Capitulo 2

2K 47 1
                                    

Pasé la noche en un estado de afiebrada excitación, agitándome sin cesar en la cama, e incapaz de conciliar el sueño; y, cuando al fin pude dormirme, me vi asaltado de sueños lascivos. En uno de ellos aparecía Teleny, pero no como hombre, sino como mujer, como mi propia hermana. Y, sin embargo, yo no tengo hermanas. En dicho sueño, yo, al igual que Amón, el hijo de David, me hallaba enamorado de mi propia hermana, y tan vergonzoso era mi amor, que caí enfermo, reconociendo el carácter repugnante de mi pasión. Cada noche luchaba yo con todas mis fuerzas contra esta pasión, hasta que una noche, devorado por la lujuria, e incapaz de resistir ya más, penetré en su habitación. Bajo la luz rosada del crepúsculo, la vi tendida en su leche. Su carne fina y blanca me hizo temblar de concupiscencia. Hubiera querido ser una bestia de presa, para arrojarme sobre ella y devorar su carne. Sus largos rizos dorados se esparcían por encima de la almohada. Su camisa de lino, que apenas bastaba para cubrir su desnudez, realzada el encanto de lo que dejaba ver.
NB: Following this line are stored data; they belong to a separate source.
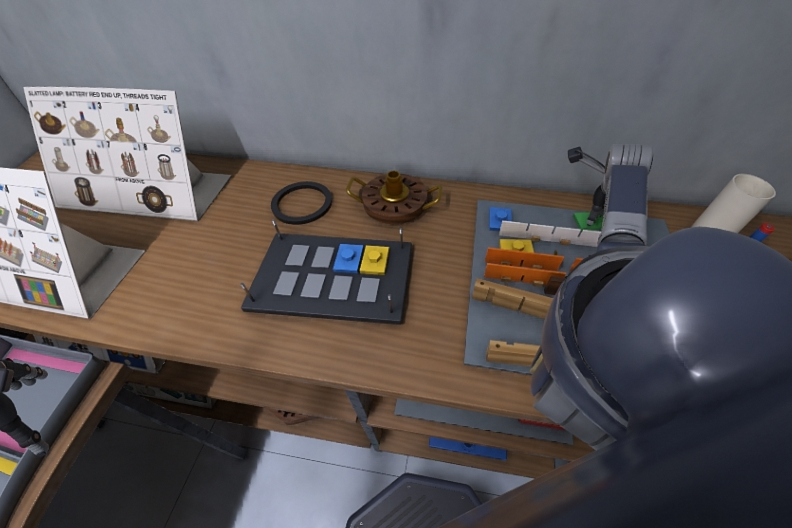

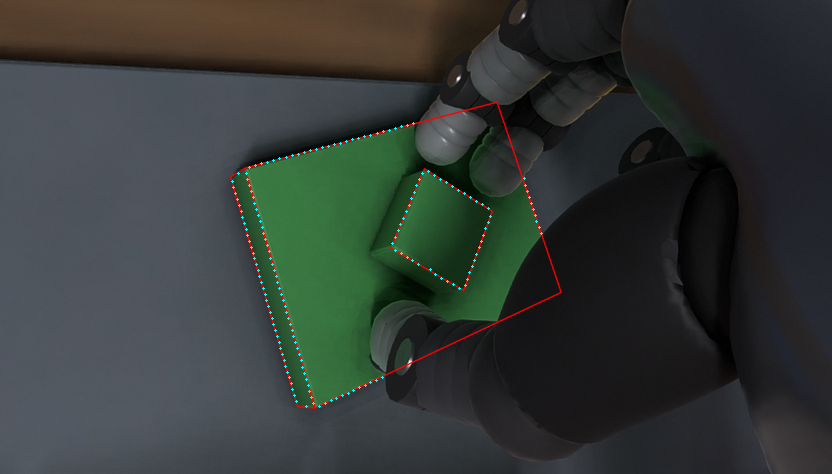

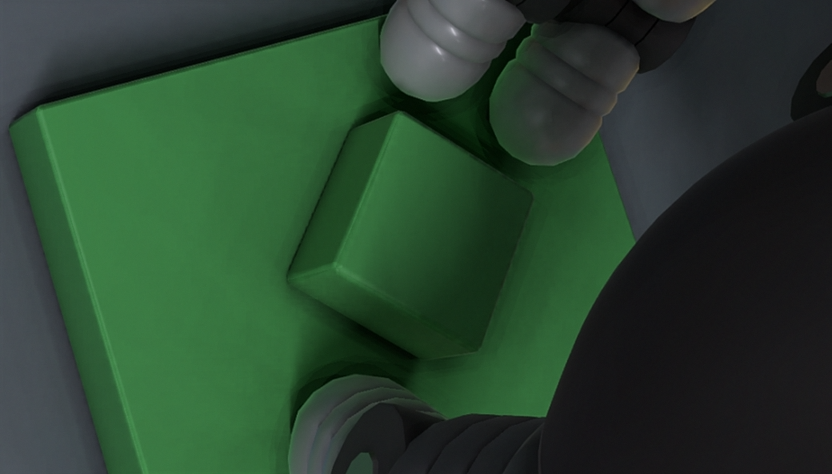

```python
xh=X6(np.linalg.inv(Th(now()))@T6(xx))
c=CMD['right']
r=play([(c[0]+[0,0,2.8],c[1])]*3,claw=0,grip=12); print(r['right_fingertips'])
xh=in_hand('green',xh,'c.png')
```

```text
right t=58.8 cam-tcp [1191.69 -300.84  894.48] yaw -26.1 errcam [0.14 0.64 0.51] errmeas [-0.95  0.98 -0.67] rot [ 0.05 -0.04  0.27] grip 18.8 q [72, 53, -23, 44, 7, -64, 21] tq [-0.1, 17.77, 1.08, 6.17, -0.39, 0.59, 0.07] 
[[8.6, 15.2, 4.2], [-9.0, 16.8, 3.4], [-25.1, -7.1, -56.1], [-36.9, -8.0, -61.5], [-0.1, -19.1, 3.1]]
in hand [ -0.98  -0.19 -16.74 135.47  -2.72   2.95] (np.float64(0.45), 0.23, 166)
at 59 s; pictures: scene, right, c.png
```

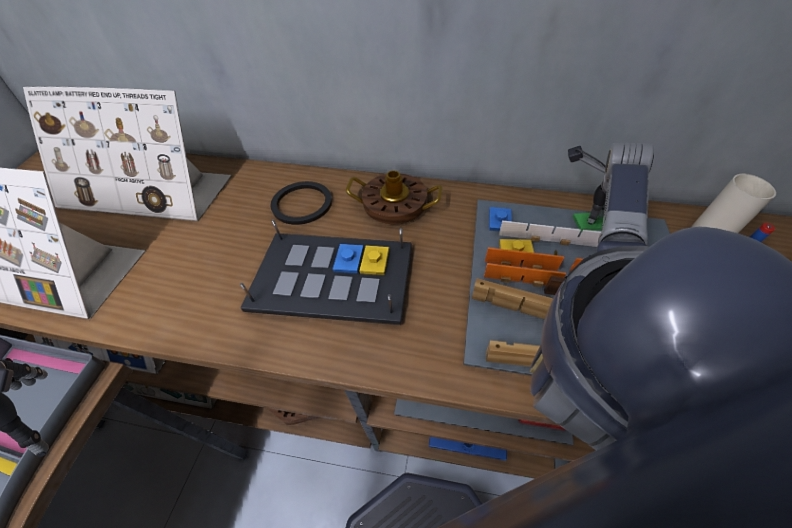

Los lazos que la sujetaban por los hombros estaban desatados, y mis ojos ávidos recorrían con lujuria sus rígidos pechos. Sus senos de jovencísima virgen, firmes y salientes como dos montículos, no eran más grandes que una copan de champán, y, como dice el poeta Symonds: «Parecían dos capullos de rosa rodeados de una corona de lirios.»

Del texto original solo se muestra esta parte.